Der Einfluss des Staates und der Gewerkschaften ist in Zeiten der Globalisierung tendenziell gesunken. Regierungen und Gewerkschaften sind dennoch nicht ohnmächtig. Wir brauchen eine Bundesregierung, die den verbleibenden wirtschaftspolitischen Spielraum umfassend nutzt. Dazu müssen die richtigen Ansätze aus den vergangenen 7 Jahren fortgesetzt und endlich auch in Deutschland um eine koordinierte Industrie- und Dienstleistungspolitik ergänzt werden, wie sie in anderen Ländern längst praktiziert wird. Diese setzt auf Förderung von Innovationen, auf qualifizierte Arbeitnehmer und Arbeitnehmerinnen, auf eine verantwortungsvolle und nachhaltige Energie- und Rohstoffpolitik, auf technologieintensive Prozesse und Produkte und die flexible und schnelle Umsetzung von Neuerungen. Eine aktive Beschäftigungspolitik darf sich nicht nur um schnellere Vermittlung bemühen, sondern muss vor allem das weite Feld nicht erfüllter Humandienstleistungen und öffentlicher Aufgaben erschließen.

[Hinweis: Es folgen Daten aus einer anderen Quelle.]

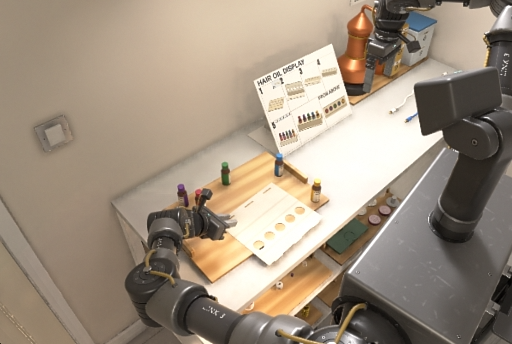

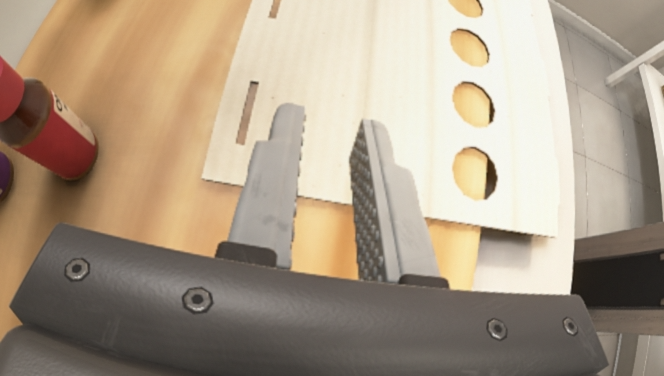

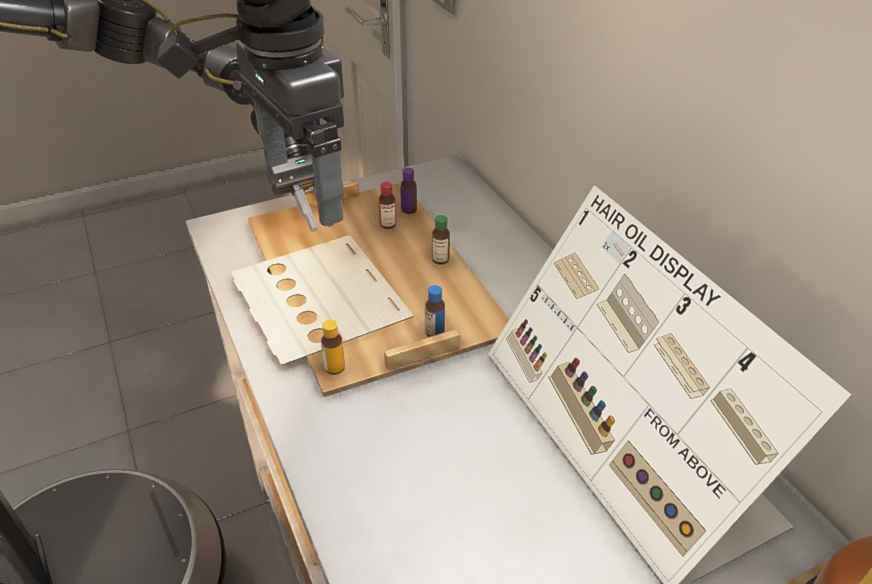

Dies zielt nicht auf einen Niedriglohnsektor, sondern auf neue Beschäftigungsmöglichkeiten für das breite Spektrum aller Qualifikationen. Aber nur wenn solche Maßnahmen mit gezielten Initiativen zur Stärkung der Binnenkonjunktur verknüpft werden, lässt sich eine nachhaltige Wachstumssteigerung und die damit verbundene Sicherung und Schaffung von Arbeitsplätzen realisieren. Wir wissen, dass die Politik von CDU/CSU und FDP diesen Anforderungen nicht gerecht wird. Sie sagen selbst, dass sie die Einkommen der Arbeitnehmer und Arbeitnehmerinnen noch stärker unter Druck setzen und die Möglichkeiten zur Gegenwehr beschneiden werden. Schwarz und Gelb wollen Deutschland in eine Gesellschaft verwandeln, in der die Wirtschaft die Regeln des Zusammenlebens definiert. Der soziale Zusammenhalt bleibt dabei auf der Strecke. Der Weg der sozialen Ausgrenzung von CDU/CSU und FDP ist eine Sackgasse.

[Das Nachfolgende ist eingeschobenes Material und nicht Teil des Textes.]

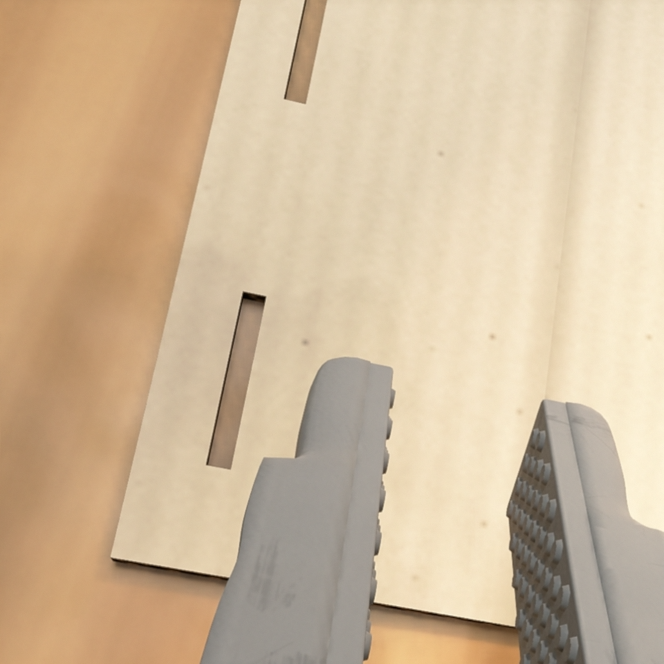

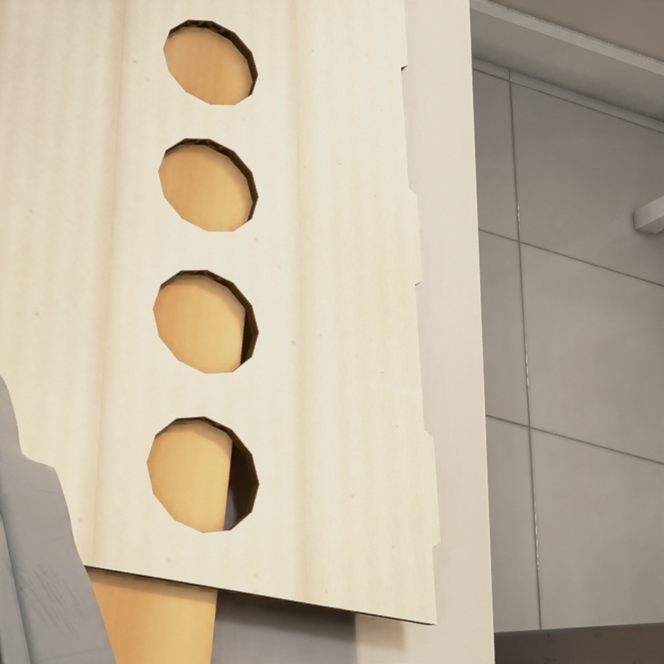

Wir wissen auch, dass die PDS (Linkspartei) teilweise politische Forderungen der Gewerkschaften übernimmt. Eine Partei jedoch, die keine Chance hat, politische Verantwortung zu übernehmen und dies nach eigenem Bekunden auch nicht ins Auge fasst, ist aus unserer Sicht keine ernsthafte Alternative. Wir brauchen eine Regierung, die sich den vielfältigen Herausforderungen stellt und sie im Sinne der Arbeitnehmerinnen und Arbeitnehmer gestaltet. Wir streiten uns lieber mit einer Regierung mühevoll über den richtigen Weg als uns gemeinsam mit der Opposition in Ohnmacht wohl zu fühlen.
Deshalb unterstützen wir bei der Bundestagswahl im Herbst bewusst und kritisch die SPD und werben dafür, dass andere dies auch tun. Wir verbinden unsere Zustimmung mit der Aufforderung, in der künftigen politischen Praxis den Schwachpunkt des SPD Wahlprogramms zu korrigieren: Mehr Mut in der Wirtschafts- und Beschäftigungspolitik! Wir brauchen eine koordinierte Industrie- und Dienstleistungspolitik, und wir brauchen eine Stärkung der Binnennachfrage! Die SPD hat in den sieben Regierungsjahren nicht alles richtig gemacht. Aber sie steht der Politik, die wir für richtig halten, am nächsten – dem Weg der sozialen Demokratie und Verantwortung im Interesse der Arbeitnehmerinnen und Arbeitnehmer.